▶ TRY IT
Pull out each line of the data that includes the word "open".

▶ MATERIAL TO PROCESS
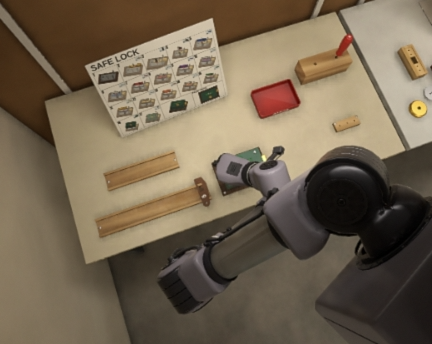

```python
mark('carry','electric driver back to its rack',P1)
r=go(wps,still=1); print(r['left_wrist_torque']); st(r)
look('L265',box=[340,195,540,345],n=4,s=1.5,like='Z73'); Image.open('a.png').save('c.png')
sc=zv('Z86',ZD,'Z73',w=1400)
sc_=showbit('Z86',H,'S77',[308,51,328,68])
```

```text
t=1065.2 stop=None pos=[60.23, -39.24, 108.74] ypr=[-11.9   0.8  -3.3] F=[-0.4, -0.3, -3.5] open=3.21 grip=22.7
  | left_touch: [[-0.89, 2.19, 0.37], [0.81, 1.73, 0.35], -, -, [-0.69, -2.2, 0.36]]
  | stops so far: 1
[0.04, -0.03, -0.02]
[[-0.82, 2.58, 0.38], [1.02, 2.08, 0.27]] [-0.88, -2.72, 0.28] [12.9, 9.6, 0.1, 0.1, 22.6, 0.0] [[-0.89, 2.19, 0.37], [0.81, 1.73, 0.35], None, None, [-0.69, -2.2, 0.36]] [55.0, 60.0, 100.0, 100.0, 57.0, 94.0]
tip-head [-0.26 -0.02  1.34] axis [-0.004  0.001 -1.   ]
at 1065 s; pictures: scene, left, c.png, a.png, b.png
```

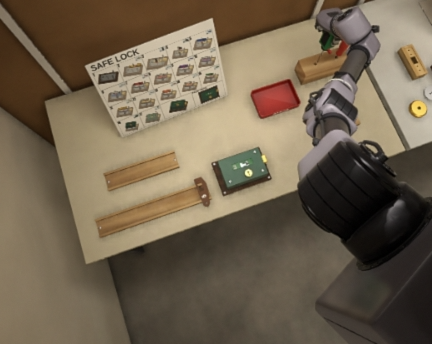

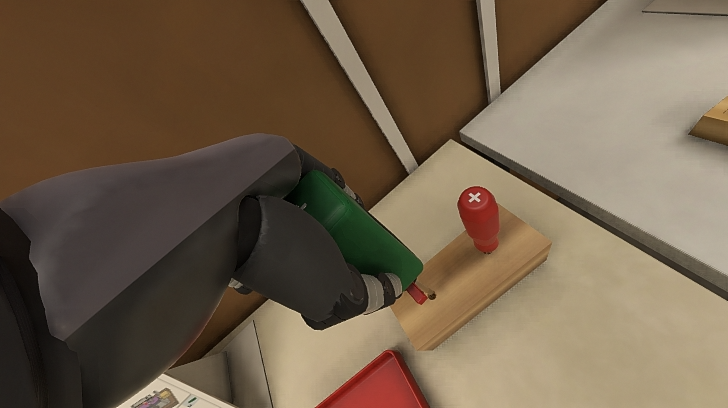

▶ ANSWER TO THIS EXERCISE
look('L265',box=[340,195,540,345],n=4,s=1.5,like='Z73'); Image.open('a.png').save('c.png')
t=1065.2 stop=None pos=[60.23, -39.24, 108.74] ypr=[-11.9   0.8  -3.3] F=[-0.4, -0.3, -3.5] open=3.21 grip=22.7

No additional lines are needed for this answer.